В тот же день на закате барон Рагона приказал оседлать лошадь и уехал в город в сопровождении двух крестьян.
Он прискакал туда поздно вечером и застал у себя в доме маркиза Нигрелли, специально приехавшего из Рима, где этот старый неисправимый волокита прошивал последние деньги. Маленький, сухонький, с длинными крашеными, нафабренными усами и негнущейся спиной, он встретил зятя с обычной церемонной вежливостью, словно абсолютно ничего не знал:
— О, дорогой барон… дорогой барон…
— Мое почтение! — буркнул Рагона, мрачно посмотрел ему прямо в глаза и не взял его протянутой руки; потом, увидев, что маркиз поднял руку, чтобы дружески похлопать по плечу, раздраженно прибавил:
— Прошу вас, не трогайте меня. Где мой сын?
— О, ему очень плохо! — вздохнул маркиз и развязно покрутил кончики нафабренных усов. — Очень плохо, дорогой барон… Идемте, идемте…
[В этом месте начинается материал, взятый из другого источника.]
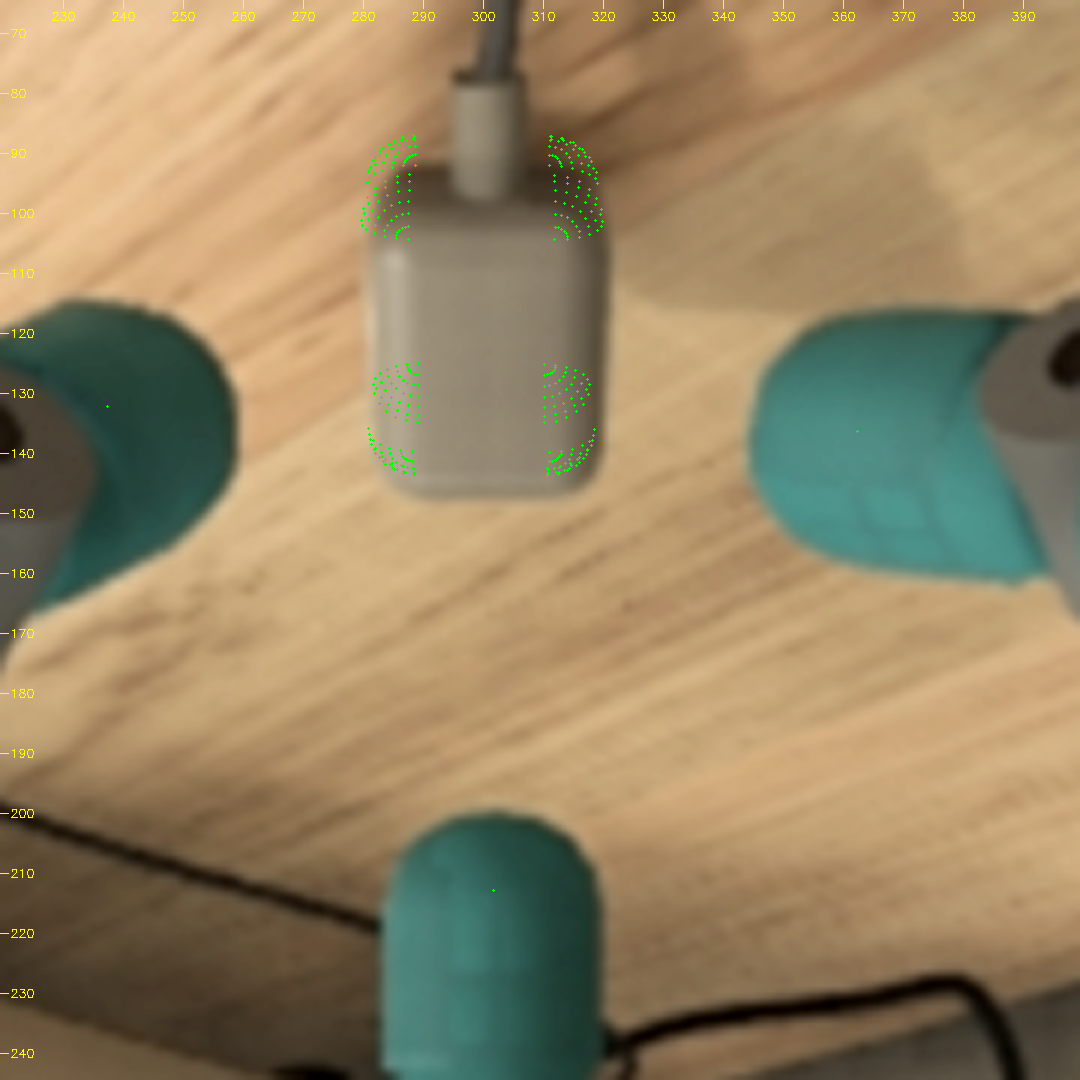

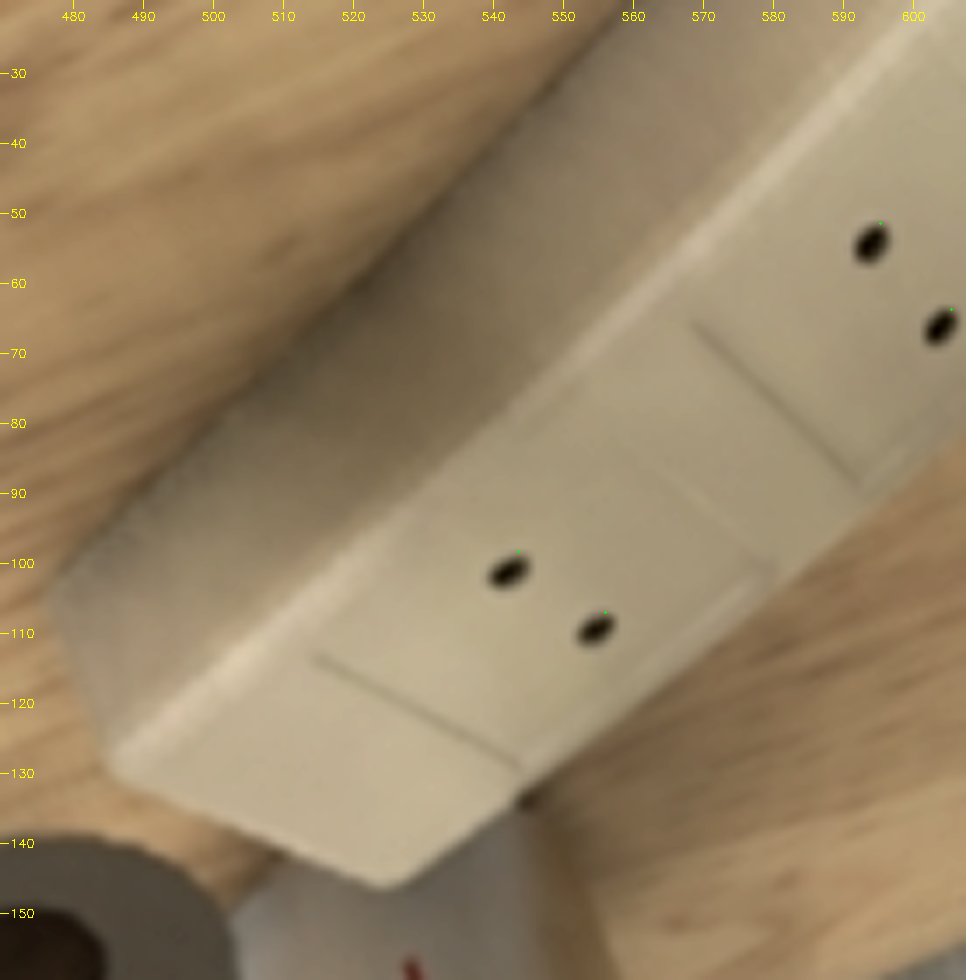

— Он в комнате матери? — спросил, останавливаясь, Рагона.
— Э, нет, — ответил Нигрелли. — Пришлось его перенести в другую комнату, потому что ему нужен воздух, понимаете, много воздуха, а это вредно Эуджении. У него тиф, к сожалению, дорогой барон… Так вот я и думал…
— Скажите мне, где он! — резко прервал его взволнованный барон. — Проводите меня!
После пяти лет отсутствия Рагона чувствовал себя чужим в своем собственном доме; он ничего не узнавал — так все изменила жена. В комнате, где лежал ребенок, он прежде всего увидел около кровати сиделку и не на шутку перепугался.